Conversations are critical
I’ve said it before, and so have most bloggers who were there, the conversations in the hallway and at the end of the day are as critical to what you will learn at a conference as the sessions. Sometimes they are more important, because as much as we are all intrigued by shiny new tools, its our personal relationships that make them work best. This blog would be nothing without the ongoing support I get from readers. My practice relies on my relationships with students and parents (however imperfect those may sometimes be). Conversations I had outside of Brian Bridge’s session with Brian and others, helped contextualize his presentation. My conversations with others about Common Core, were my first indication of a disconnect between the implementation timeline, and fiscal reality.
Meeting new folks
I solidified some existing relationships with others, and met some new folks at the conference. I will admit that I did not have as much “quality time” with new folks as I have at past conferences (NECC 2009 in D.C. was great for this). Part of the issue was I that was staying with friends about 5 miles from the conference center, and was spending time getting to know them and their lives since they moved down to San Diego. Given the short time frame, and the large amount of information and people, something will always come up short at a conference like this. I’ll be hitting EduCampSFBay in August, and plan to dig in more deeply then.
Learning about new things
This conference, I resolved to learn more about K-12 online education. I feel like I’m at the start of that journey, and both the session I attended on the subject, and conversations I had are helping clarify some of my thinking on this subject. I’m not sure what conclusions I’ve come to, but it’s clear that this is a trend that is moving rapidly, and has already outpaced my sluggish attentions to it.

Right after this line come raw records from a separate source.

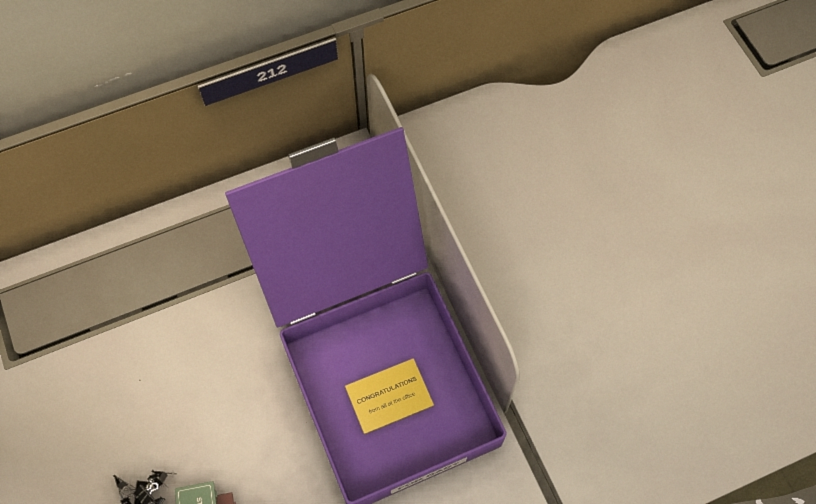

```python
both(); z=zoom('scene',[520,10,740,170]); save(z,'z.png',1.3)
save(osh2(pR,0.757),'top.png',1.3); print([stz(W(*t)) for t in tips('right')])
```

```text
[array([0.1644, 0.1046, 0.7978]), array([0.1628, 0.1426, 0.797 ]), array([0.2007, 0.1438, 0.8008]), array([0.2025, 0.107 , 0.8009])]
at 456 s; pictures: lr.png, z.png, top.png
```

I was supposed to look for new iPad and iPod Touch applications for ELD and other ELD resources. I did not do as a good a job on that particular endeavor.
Finding out more about things that are critical to my practice
Once again, I think I was more focused on the big picture of issues like Common Core, and K-12 Online, and did not pay as much attention to applications in the classroom, etc. I look to EduCampSFBay, which will be smaller, and less structured, to fill in that gap. The timing, before I return to school, will also be helpful.
ISTE at an intersection
I feel like I’m at crossroads in my practice, and in how I did this conference. I think that ISTE itself is in a transition, and it wasn’t always pretty. The opening keynote looks stranger, and stranger as time goes by. Taped video remarks from Secretary Arne Duncan representing the forces of technology as more of the same (but pretending to be different), Sir Ken Robinson leading a panel discussion (not his forte, IMHO), and a mixed bag of panelists. It all has the feeling of the “blender” approach–throw in a bunch of stuff I like and a little I don’t and the strawberries will hid the flavor of the kale! I don’t know if it’s in its death throes, but iSTE may be past the point of pleasing all its constituencies.
Why can’t we be friends?
There is something about online and EdTech that does not always bring out the best in all of us. I heard of at least two roommate fiascoes and one Twitter-based fallout between folks who’ve known each other since back in the EdTech-day. I’m just going to say, this doesn’t seem to happen at ASCD or other types of conferences. I think getting to know each other online can put pressure on us when we do finally meet face-to-face. I also wonder if the newness, and the fact that we can build constituencies and followers outside the academy attracts a certain personality, shall we say. I may have that personality myself.
My take-away? Pick your roommates very carefully. Once you find a good conference buddy for travel or sharing a room, stick with them. My critical question is not, will they entertain me for 9 hours straight (the drive time from this conference back home), but are they comfortable with long silences that result from a trip that is that long. Even with a roommate, you’re spending all day talking to people at the conference. I really appreciate someone who is happy to just sit quietly for a bit and let it all sink in.